SLR - December 2018 - Woojung M. Lee

Reduced Time to Surgery Improves Patient-Reported Outcome After Achilles Tendon Ruptures

Reference: Simon Svedman, Robin Juthberg, Gunnar Edman, Paul W. Ackermann. Reduced Time to Surgery Improves Patient-Reported Outcome After Achilles Tendon Rupture. Am J Sports Med. 2018 Oct;46(12):2929–2934.
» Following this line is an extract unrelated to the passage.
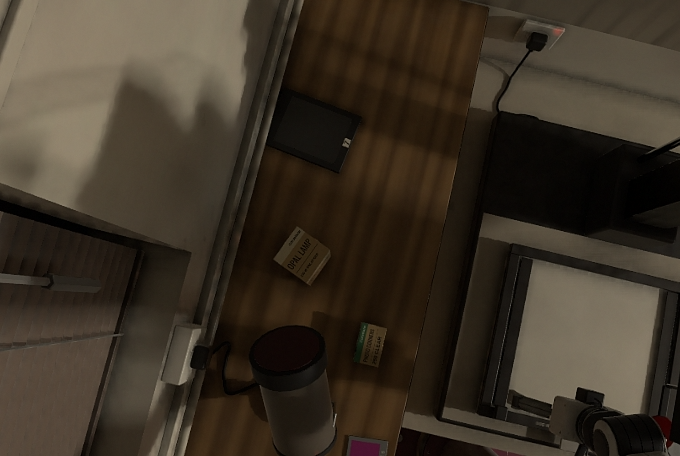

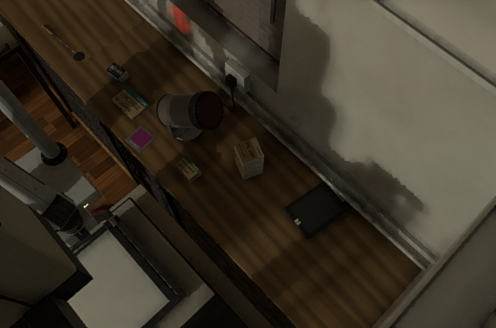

Scientific Literature Review

Reviewed By: Woojung M. Lee, DPM
Residency Program: Hunt Regional Medical Center, Greenville, TX

Podiatric Relevance: Treatment strategies for Achilles tendon rupture vary considerably, and discussions for optimizing its repair have been mostly focused on surgical versus nonsurgical treatment. The purpose of this retrospective cohort study is to determine whether patient outcomes and adverse events after surgical repair of acute Achilles tendon rupture are related to delayed time to surgery. Patient-reported outcome at one year was assessed with the validated Achilles Tendon Total Rupture Score (ATRS) along with the incidences of adverse events and deep venous thrombosis.

Methods: A level III retrospective cohort study was performed on 228 patients who had undergone surgery after acute Achilles tendon rupture injury with uniform anesthetic and surgical techniques. These patients were included from two prospectively designed randomized controlled trials. All patients sustained an acute unilateral Achilles rupture at the midsubstance level and had received surgery within 10 days from injury. Time to surgery depended on availability of the operating theater, and neither surgeon nor patient could influence this. Patients were further divided to one of three groups: short (<48 hours), intermediate (48–72 hours) and long time to surgery (>72 hours). The prevalence of good subjective outcome was assessed at one year follow-up with the validated ATRS. A score higher than 80 (out of 100) was considered an overall good subjective outcome. The incidence of adverse events (perioperative and postoperative) and deep venous thrombosis were also assessed.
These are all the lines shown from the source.